In his own words, Ndavi explains the seed from which the tree of his vision grew.

“Inspire spaces begins with the notion that there are young people who need to go to school and what they are lacking and the reason they are not going to high school is because they can't afford to go to highschool. 

“But we knew it was more than just about the finances. Some of them are coming from broken family backgrounds and if not broken then there were things that were lacking in the conversations in the families.”

The Inspire Spaces founder resisted the urge to be boxed into the traditional definition and actualisation of scholarships in the country. Driven in equal parts by intuition and experience, Ndavi tried to do more than simply sign checks. What he was targeting was something all-encompassing, tentative steps towards that elusive but necessary notion of sustainable education.

“We said we want to do more than a scholarship. We want to engage young people in healthy conversations. We want to paint a picture of what the present really should look like because for some of them the picture is distorted. It has been distorted  by people in their own families, people in their own communities, by things that they lack and all that.”

We are born of the intertwining branches of those who have come before us and those who exist with us. It is this concept that Ndavi has weaved into the fabric of Inspire Spaces that lends to it a sheen that differentiates it from the crust of other education funds.

Children do not exist in isolation, they are a product of the communities they come from and they carry the heaviness and lightness of that wherever they go.
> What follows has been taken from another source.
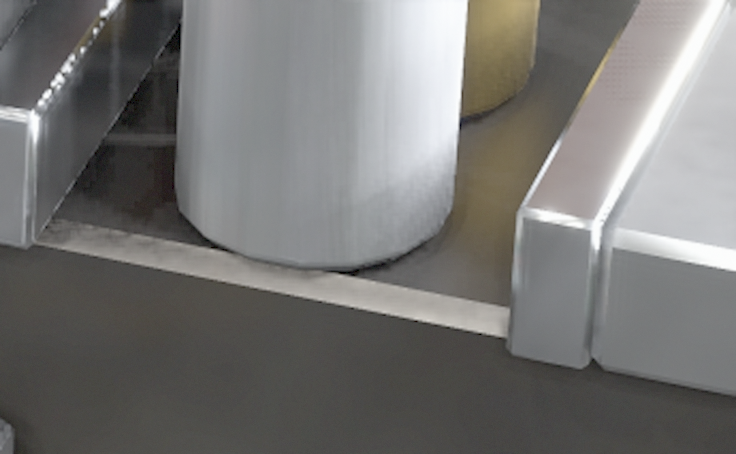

It is this obscure truth that Ndavi has stumbled upon hidden in the dust of intention without conscious, dusted it off, paid homage to it and added it into the program. 

Inspire Spaces Founder Fred Ndavi with Kenyans.co.ke Project Manager Taaka Odera after his interview on Friday, January 16, 2020.
Inspire Spaces Founder Fred Ndavi with Kenyans.co.ke Project Manager Taaka Odera after his interview on Friday, January 16, 2020.
Simon Kiragu
Kenyans.co.ke

Ndavi’s intention is not to estrange these children from the contexts that birth them but rather to give them a freedom and space to collect the pieces of their present realities and mould from them a better future. 

“As an organisation we look at that and see how we can participate in the present for these young people to paint the picture better and allow them to do more than dream, that they actually design that dream for themselves.”

Yet, I had to wonder how the gifted speaker elected the path that he had chosen to valiantly ply despite its difficulties. How does a man from Kibwezi sight education, fixate on it and turn it by alchemy into a fire that seeks not to destroy, but to purify.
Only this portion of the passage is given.